Bosses At Leading Leftist Book Publisher Allegedly Sexually Harass Their Workers and Protect Rapists

A former employee is exposing one of the largest leftist book publishers in the world, Verso Books, as a dangerous work environment that systematically protects credibly accused rapists and sexual harassers while ignoring their accusers.

Verso was founded in 1970 to specialize in promoting books inspired by the Frankfurt School, an influential line of leftist ideology that de-emphasizes working class interests and prioritizes racial, gender and sexual identitarianism instead. 

The publisher is known for releasing some of the most extreme "feminist" books ever written, including Sophie Lewis' Full Surrogacy Now: Feminism Against Family, which calls for policies that would forcibly abolish the concept of motherhood. It has two global headquarters, one in London and another in Brooklyn, the latter which is outfitted with a bar and dance floor used for parties where Marxist intellectuals, wealthy New Yorkers, local "Antifa" organizers and liberal journalists socialize together.

But not all is as it seems for the company that aggressively signals support for the "MeToo" movement

Late last month, former Verso publicist Emily Janakiram blew the whistle on the toxic conditions created at the office by its boss, Jacob Stevens, along with the corporation's board of directors. 

In September 2018, Janakiram attended a company event with Stevens. They were alone drinking at the bar when he allegedly began telling her that she needed to find a way to "stand out." He is accused of following the strange comment with a remark claiming that he hired her because he wanted a physically attractive woman at his office. 

Due to his position of authority over her, Janakiram says she tried to ignore the comment. When she decided she wanted to leave, she grew concerned when her boss was insisting on sharing a cab home. 

Such an exchange would quickly get a shift supervisor at McDonald's fired, but in Janakiram's case, Stevens was sheltered by Verso's loose work place behavior standards. Verso's HR coordinator appears to be Stevens' personal friend Duncan Ranslem, for example. Janakiram became the first woman in the company's history to file a sexual harassment complaint. 

The article remarks that this was not the first troubling incident related to sexual misconduct. Janakiram recalls that from November 2017 to January 2018, she repeatedly tried to bring attention to two Verso authors being accused of rape, Gopal Balakrishnan and Franco Moretti.

Balakrishnan, a Verso board member who only resigned on his own in late 2018, was fired from his tenured teaching job at UCSC for incidents of sexual misconduct going back to 2006 and is currently being sued for trying to rape one of his intoxicated graduate students.     

Moretti, an academic now in his 70s, has been accused of sexual assault against his students at three separate universities he has worked for.  

Yet, even at the height of the "Me Too" moment, the board at Verso closed ranks and refused to either suspend Balakrishnan or terminate Moretti's book contract in light of the mountains of evidence available to them.
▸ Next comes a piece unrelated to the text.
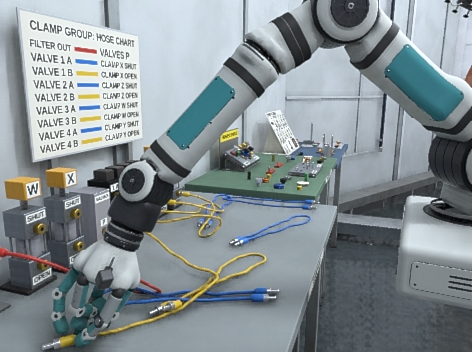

While Verso is a loud supporter of the "Me Too" campaign, in private the board derided it as "corporate neoliberalism" and compared the suggestion of canceling Balakrishnan or Moretti to "burning books."   

As for Stevens, Janakiram finally received a letter from the HR department apologizing for his behavior, dated May 2019. She says they begged her to keep the dispute private. She found the letter to be contrived and legalistic and gave up on holding Stevens accountable, so she quit. 

Then, in August 2020, she flew into a rage when she saw Verso was hosting a "Me Too" event featuring Tara Reade. She demanded they pull out. Ultimately Verso responded to her complaint by promising to publish more feminist books and internally addressing issues with their work place culture. 

Ultimately, all of the radical feminists at Verso wound up defending Stevens against his accuser because they were either having sex with him, making good money, or supported  Verso ideologically, according to Janakiram.  

It should be noted that Verso has yet to address the claims publicly or reprimand its director. On social media, none of the the "believe all women" feminists are daring to take Janakiram seriously. Digital media, which is often gossip-hungry, is also conspicuously silent.